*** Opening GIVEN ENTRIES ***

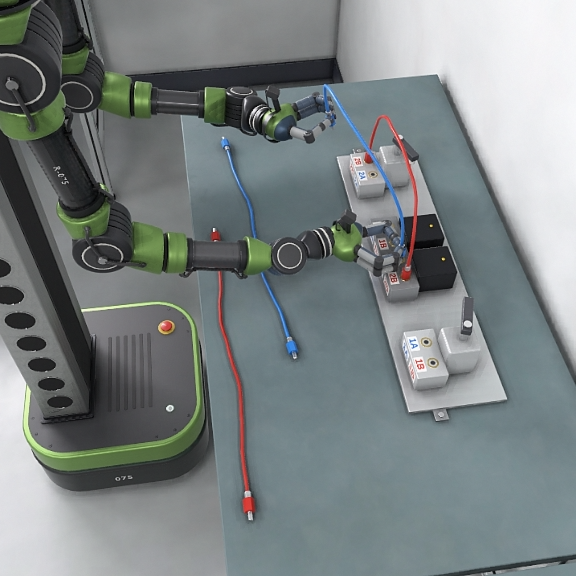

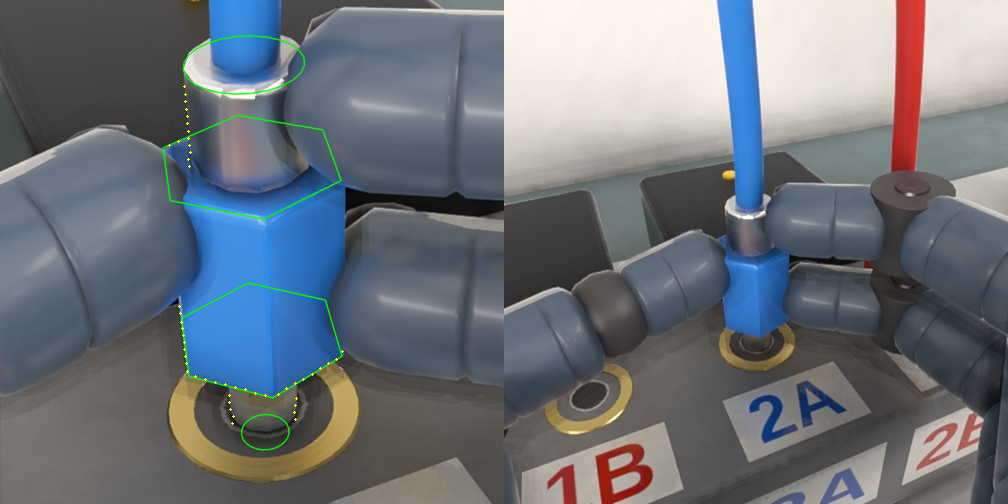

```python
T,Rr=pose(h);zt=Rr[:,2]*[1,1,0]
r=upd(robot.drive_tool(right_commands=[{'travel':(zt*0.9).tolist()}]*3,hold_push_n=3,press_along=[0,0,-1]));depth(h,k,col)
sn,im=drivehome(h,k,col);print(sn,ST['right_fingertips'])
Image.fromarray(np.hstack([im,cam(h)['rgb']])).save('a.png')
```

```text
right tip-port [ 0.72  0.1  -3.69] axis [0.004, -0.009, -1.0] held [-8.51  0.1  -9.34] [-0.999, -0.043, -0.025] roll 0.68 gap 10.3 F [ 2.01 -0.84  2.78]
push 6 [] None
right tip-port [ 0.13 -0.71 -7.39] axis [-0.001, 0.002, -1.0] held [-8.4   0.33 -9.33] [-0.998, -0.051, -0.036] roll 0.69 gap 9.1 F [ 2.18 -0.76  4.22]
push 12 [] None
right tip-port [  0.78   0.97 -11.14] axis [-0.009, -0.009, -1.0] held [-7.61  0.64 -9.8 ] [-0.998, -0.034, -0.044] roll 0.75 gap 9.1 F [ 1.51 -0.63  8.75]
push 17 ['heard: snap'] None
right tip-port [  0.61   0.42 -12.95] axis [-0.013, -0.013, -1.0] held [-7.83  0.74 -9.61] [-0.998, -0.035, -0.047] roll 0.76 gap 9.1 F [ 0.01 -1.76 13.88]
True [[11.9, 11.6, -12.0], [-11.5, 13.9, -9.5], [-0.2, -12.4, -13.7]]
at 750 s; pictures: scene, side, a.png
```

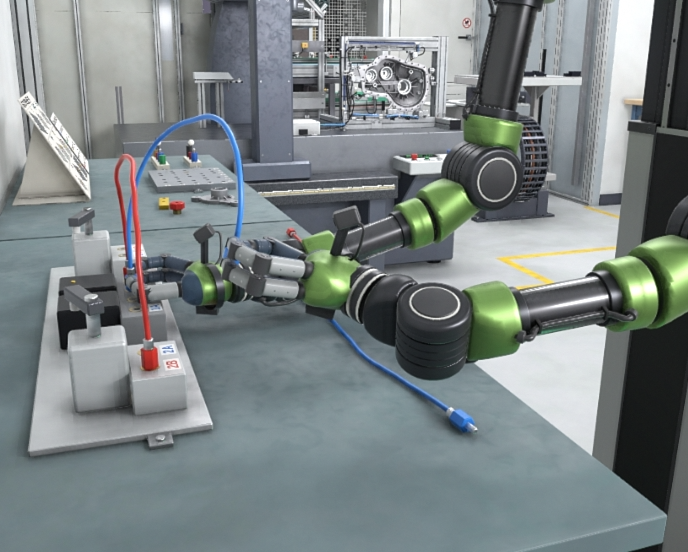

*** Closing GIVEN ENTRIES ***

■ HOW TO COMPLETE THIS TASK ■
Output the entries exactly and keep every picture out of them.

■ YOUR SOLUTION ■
```python
T,Rr=pose(h);zt=Rr[:,2]*[1,1,0]
r=upd(robot.drive_tool(right_commands=[{'travel':(zt*0.9).tolist()}]*3,hold_push_n=3,press_along=[0,0,-1]));depth(h,k,col)
sn,im=drivehome(h,k,col);print(sn,ST['right_fingertips'])
Image.fromarray(np.hstack([im,cam(h)['rgb']])).save('a.png')
```

```text
right tip-port [ 0.72  0.1  -3.69] axis [0.004, -0.009, -1.0] held [-8.51  0.1  -9.34] [-0.999, -0.043, -0.025] roll 0.68 gap 10.3 F [ 2.01 -0.84  2.78]
push 6 [] None
right tip-port [ 0.13 -0.71 -7.39] axis [-0.001, 0.002, -1.0] held [-8.4   0.33 -9.33] [-0.998, -0.051, -0.036] roll 0.69 gap 9.1 F [ 2.18 -0.76  4.22]
push 12 [] None
right tip-port [  0.78   0.97 -11.14] axis [-0.009, -0.009, -1.0] held [-7.61  0.64 -9.8 ] [-0.998, -0.034, -0.044] roll 0.75 gap 9.1 F [ 1.51 -0.63  8.75]
push 17 ['heard: snap'] None
right tip-port [  0.61   0.42 -12.95] axis [-0.013, -0.013, -1.0] held [-7.83  0.74 -9.61] [-0.998, -0.035, -0.047] roll 0.76 gap 9.1 F [ 0.01 -1.76 13.88]
True [[11.9, 11.6, -12.0], [-11.5, 13.9, -9.5], [-0.2, -12.4, -13.7]]
at 750 s; pictures: scene, side, a.png
```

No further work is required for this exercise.